The current study describes a new feature in the MRI assessment of superficial soft tissue tumours, namely CSA at the tumour margin with subcutaneous fat. Although this phenomenon has been previously illustrated in the literature,21,24,32–35 we are unaware of any formal assessment of its incidence or diagnostic relevance. The presence of CSA would suggest that the mass in question has relatively high water content, resulting in CSA similar to that commonly seen at other fluid–lipid interfaces such as the orbits, kidneys and urinary bladder.14 In a series of 128 consecutive non-lipomatous superficial soft tissue masses presenting to a specialist musculoskeletal sarcoma service, CSA was identified in 50 (39.1%) cases with a wide variety of histological diagnoses including non-neoplastic, benign neoplastic and malignant lesions. 20 histologically different lesions demonstrated CSA, of which 7 were non-neoplastic, 25 were benign neoplasms and 7 were malignant tumours. No relationship was found between patient age or sex, lesion size or location within the body and the presence of CSA. However, lesion location adjacent to the fascia was more commonly associated with the presence of CSA, which is difficult to explain. Non-neoplastic lesions were less commonly associated with CSA while benign neoplastic lesions were more commonly associated with CSA, but this difference did not reach statistical significance. Similarly, the presence of CSA could not distinguish non-malignant from malignant lesions. Therefore, it appears that CSA at the tumour–fat interface is not a useful MRI sign for guiding management as to whether a lesion requires excision, or with what degree of margin.

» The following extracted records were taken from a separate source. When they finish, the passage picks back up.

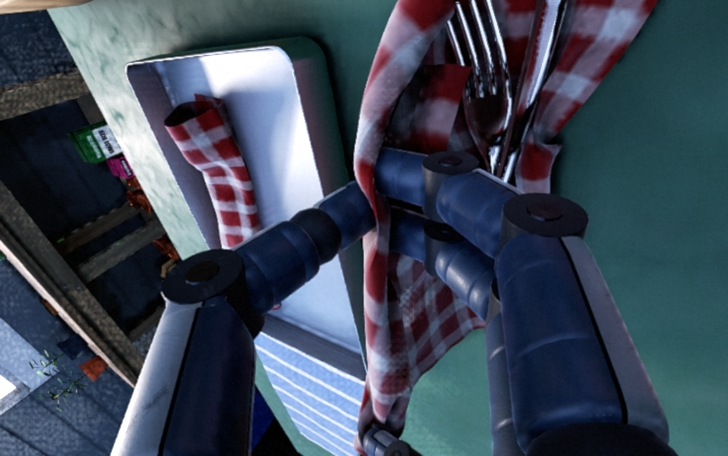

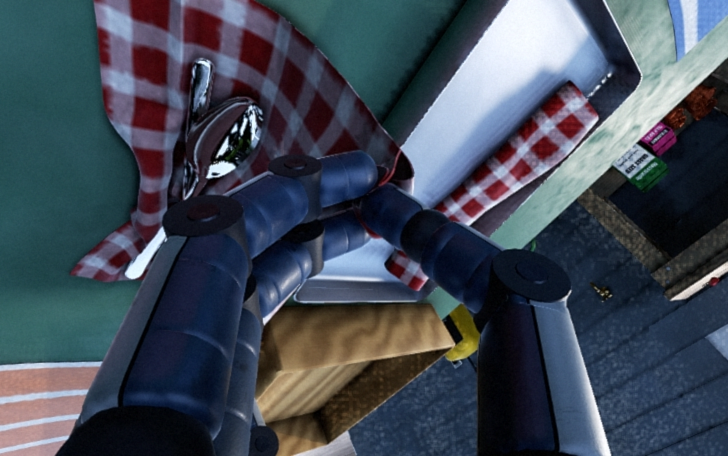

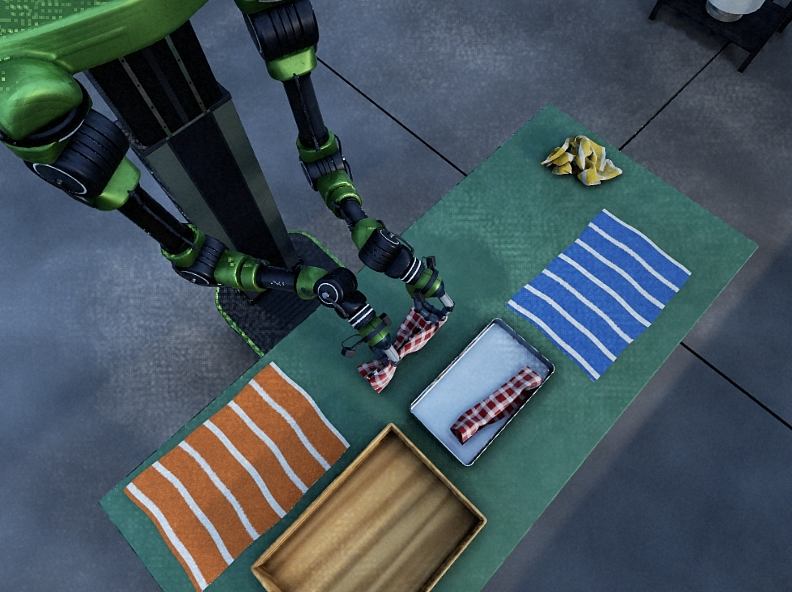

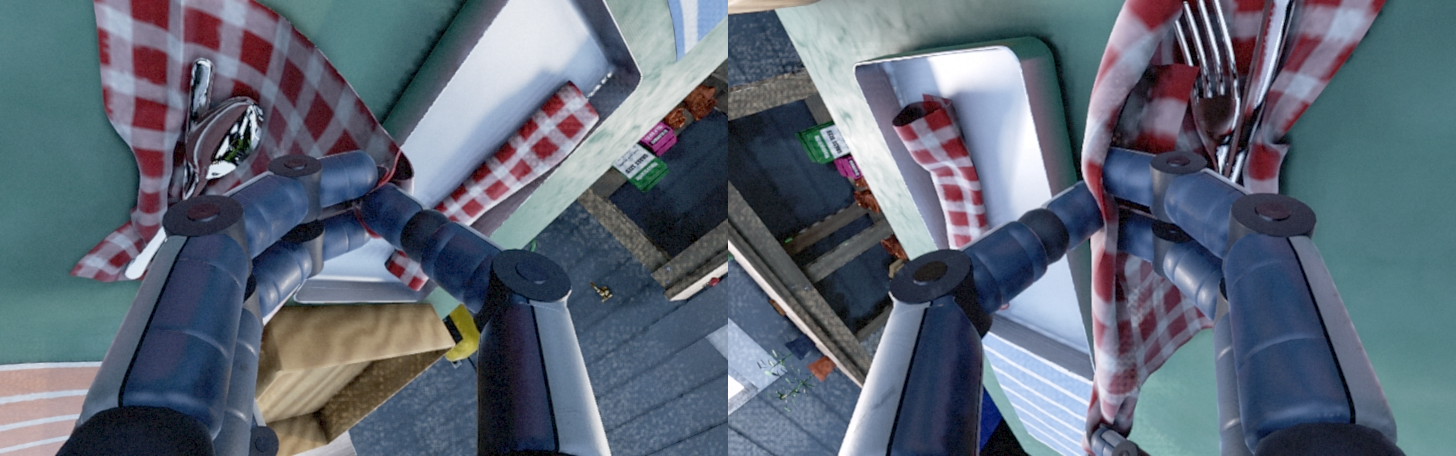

It might have been expected that CSA was a marker of ‘cystic’ lesions such as ganglia and epidermoid cysts, but only 6 of 15 (40%) of ‘cysts’ were associated with CSA. This could be related to the presence of a true cyst wall. As expected, CSA was present in a large proportion of vascular tumours (7 of 10; 70%). Benign neoplasms for which CSA was seen in all cases included glomus tumours (2 of 2), schwannomas (2 of 2) and myopericytomas (3 of 3), while all cases of myxoid liposarcoma (3 of 3), dermatofibrosarcoma (1 of 1) and Merckel cell carcinoma (1 of 1) showed CSA. These findings are of unclear relevance considering the small number of cases. However, the association between CSA and myxoid liposarcoma is not surprising, considering the high fluid content in the myxoid matrix of such lesions.36

The study has several limitations. Interobserver correlation for the presence of CSA was only moderate, which may be due to several reasons. In some cases CSA was obvious (Figure 1), whereas in others it was subtle and may have been considered differently by the two readers. Also, the differentiation between a hypointense cyst wall and possible CSA was occasionally problematic, although it would have been expected that a cyst wall would result in a circumferential line of hypointensity. CSA was the only factor assessed, and it is unclear if combining this with other MRI features that have previously been assessed to differentiate benign from malignant superficial soft tissue masses would have had an impact on the findings. This would likely require a further study with larger patient numbers. The number of malignant lesions was relatively small, although greater than that described in other studies of superficial soft tissue tumours.23,24 Also, the study was performed at 3 T, and it is not known if the findings would be relevant at 1.5 T since CSA is known to be more prominent at higher field strengths.

In conclusion, the current study has documented the presence of CSA at the margin of superficial non-lipomatous soft tissue masses referred to specialist musculoskeletal sarcoma service in 39.1% of cases. However, this sign does not appear to be of added value in differentiating between non-neoplastic, benign neoplastic and malignant superficial soft tissue lesions.